TO: The GREAT PLAINS MATH LEAGUE/ARML TEAMS FROM MISSOURI AND/OR KANSAS ("Team") and AUTHORIZED CHAPERONES ("Chaperones"):
As the parent or guardian of _____________________________ ("Student"), I give permission for Student to participate in the ARML contest in Iowa City and related travel on May 31 through June 2, 2001. I understand that travel will be by vehicles driven by team coaches or parents, and Student is hereby given permission to ride in any vehicle driven by a team coach or parent. I agree not to hold the Team or any of its agents responsible for accidents or injuries to Student other than those specifically caused by willful individual negligence, in which case liability shall be limited to the responsible individual or individuals. It is understood that Student is to make every effort to behave responsibly on the trip, including adhering to schedules and curfews established by the Chaperones. Furthermore, it is understood that this trip is not an officially-sponsored trip of the school that Student attends or any other school unless the school has specifically designated the trip as such. In case of a medical emergency concerning Student at a time when I cannot be notified, I authorize Team representatives with custody of this Authorization to consent to any necessary medical care or treatment, including hospitalization. The Chaperones shall have the following powers: The power to seek appropriate medical treatment or attention on behalf of Student as may be required by the circumstances, including but not limited to, medical doctor and/or hospital visits; The power to authorize medical treatment or medical procedures in an emergency situation; The power to make appropriate decisions regarding clothing, bodily nourishment, and shelter.

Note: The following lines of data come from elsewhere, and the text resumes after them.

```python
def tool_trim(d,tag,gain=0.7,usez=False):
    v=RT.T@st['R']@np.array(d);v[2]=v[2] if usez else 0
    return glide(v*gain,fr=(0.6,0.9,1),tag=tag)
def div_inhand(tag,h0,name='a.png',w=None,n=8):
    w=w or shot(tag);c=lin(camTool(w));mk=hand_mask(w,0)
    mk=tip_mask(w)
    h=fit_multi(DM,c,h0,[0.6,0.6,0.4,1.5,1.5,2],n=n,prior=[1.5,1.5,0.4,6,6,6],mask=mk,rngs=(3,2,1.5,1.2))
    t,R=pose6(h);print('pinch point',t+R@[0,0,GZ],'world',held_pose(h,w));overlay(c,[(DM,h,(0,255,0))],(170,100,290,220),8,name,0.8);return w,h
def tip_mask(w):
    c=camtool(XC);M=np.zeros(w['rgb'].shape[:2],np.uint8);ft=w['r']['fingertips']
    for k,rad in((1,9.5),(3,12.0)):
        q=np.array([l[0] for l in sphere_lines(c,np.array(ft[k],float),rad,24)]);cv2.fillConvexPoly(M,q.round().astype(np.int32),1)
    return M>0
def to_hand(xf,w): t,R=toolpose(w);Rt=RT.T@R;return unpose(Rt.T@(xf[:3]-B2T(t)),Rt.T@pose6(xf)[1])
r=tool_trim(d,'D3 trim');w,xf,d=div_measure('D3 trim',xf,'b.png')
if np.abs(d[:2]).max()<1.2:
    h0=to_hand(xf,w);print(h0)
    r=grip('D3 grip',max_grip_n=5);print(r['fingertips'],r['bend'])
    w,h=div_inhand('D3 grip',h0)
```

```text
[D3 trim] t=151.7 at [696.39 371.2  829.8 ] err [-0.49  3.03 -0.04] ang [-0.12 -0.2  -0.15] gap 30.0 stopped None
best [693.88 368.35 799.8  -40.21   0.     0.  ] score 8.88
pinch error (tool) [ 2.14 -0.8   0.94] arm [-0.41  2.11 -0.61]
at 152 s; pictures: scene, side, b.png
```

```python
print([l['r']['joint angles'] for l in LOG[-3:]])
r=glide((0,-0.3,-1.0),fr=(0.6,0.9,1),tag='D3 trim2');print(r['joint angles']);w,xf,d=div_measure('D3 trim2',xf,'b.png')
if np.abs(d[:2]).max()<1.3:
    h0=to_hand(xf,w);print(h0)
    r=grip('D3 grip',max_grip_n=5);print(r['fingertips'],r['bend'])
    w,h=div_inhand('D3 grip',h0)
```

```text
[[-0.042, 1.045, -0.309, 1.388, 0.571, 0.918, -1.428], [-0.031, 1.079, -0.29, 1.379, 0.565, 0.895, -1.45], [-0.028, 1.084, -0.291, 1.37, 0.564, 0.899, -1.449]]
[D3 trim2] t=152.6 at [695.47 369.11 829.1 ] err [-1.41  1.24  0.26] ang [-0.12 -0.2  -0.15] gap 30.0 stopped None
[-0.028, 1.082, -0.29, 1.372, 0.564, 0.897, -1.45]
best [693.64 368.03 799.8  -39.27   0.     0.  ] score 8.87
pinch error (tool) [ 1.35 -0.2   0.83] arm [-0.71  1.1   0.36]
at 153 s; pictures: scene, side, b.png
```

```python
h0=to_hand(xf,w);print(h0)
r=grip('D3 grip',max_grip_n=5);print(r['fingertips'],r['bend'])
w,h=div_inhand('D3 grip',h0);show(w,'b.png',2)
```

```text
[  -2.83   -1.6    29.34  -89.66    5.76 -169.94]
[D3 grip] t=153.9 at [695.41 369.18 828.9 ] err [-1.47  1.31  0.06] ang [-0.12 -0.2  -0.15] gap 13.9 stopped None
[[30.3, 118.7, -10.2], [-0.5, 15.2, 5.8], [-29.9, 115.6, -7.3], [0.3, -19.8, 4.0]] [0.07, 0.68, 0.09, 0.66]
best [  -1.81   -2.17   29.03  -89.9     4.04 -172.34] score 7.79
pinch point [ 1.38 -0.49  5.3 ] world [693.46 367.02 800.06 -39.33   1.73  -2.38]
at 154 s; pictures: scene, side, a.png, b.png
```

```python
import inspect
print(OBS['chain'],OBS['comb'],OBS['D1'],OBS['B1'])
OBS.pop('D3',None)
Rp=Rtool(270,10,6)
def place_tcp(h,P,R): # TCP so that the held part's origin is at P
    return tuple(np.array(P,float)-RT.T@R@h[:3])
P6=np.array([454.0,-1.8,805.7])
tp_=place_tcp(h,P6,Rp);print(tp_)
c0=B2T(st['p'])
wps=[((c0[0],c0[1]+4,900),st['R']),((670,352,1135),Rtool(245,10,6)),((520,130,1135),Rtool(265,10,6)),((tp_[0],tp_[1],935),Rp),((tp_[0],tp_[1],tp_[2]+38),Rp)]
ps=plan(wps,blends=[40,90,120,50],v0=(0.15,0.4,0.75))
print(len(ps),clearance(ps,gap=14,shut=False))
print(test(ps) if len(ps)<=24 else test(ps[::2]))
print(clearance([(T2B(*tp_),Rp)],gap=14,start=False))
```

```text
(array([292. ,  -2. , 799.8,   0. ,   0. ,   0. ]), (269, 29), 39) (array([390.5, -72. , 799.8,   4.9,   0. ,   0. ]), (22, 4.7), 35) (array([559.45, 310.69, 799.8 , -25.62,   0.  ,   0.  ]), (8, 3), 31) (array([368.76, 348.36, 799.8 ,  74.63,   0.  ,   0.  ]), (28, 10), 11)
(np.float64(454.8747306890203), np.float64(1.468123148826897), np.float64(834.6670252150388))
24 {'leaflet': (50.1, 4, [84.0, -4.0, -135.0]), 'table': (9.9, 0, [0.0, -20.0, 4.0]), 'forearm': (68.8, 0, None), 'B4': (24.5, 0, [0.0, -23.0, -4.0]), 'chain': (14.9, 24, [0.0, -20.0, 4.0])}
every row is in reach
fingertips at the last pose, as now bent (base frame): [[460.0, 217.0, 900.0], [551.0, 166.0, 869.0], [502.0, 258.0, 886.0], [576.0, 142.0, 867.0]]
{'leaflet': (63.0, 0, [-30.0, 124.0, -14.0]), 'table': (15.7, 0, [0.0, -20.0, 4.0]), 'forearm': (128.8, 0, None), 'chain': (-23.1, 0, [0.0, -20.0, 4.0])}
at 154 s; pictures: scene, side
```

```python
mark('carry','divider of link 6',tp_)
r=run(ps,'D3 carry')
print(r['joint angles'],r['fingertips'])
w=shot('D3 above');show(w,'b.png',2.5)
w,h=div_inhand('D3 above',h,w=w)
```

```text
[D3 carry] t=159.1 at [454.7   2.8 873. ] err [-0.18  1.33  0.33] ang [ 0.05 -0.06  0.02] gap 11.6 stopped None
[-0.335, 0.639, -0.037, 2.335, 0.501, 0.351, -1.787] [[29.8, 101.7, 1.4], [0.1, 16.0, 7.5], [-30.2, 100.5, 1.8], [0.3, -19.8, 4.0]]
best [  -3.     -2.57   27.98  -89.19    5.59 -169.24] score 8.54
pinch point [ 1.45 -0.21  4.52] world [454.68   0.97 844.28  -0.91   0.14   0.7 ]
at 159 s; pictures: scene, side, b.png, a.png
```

Signature: ______________________________Date: ____________________
Print Name: ______________________________
Telephone numbers where Parent/Guardian may be reached during the trip:
Home: _________________ Work: _________________ Other: _________________
Student's doctor: Name: ______________________________ Phone Number: ____________________
Name of Parent/Guardian's Insurance: ________________________________________
Insurance Policy No. or Group No.: ________________________________________
Please list any medications, allergies, or other relevant medical information pertaining to Student on the back of this sheet.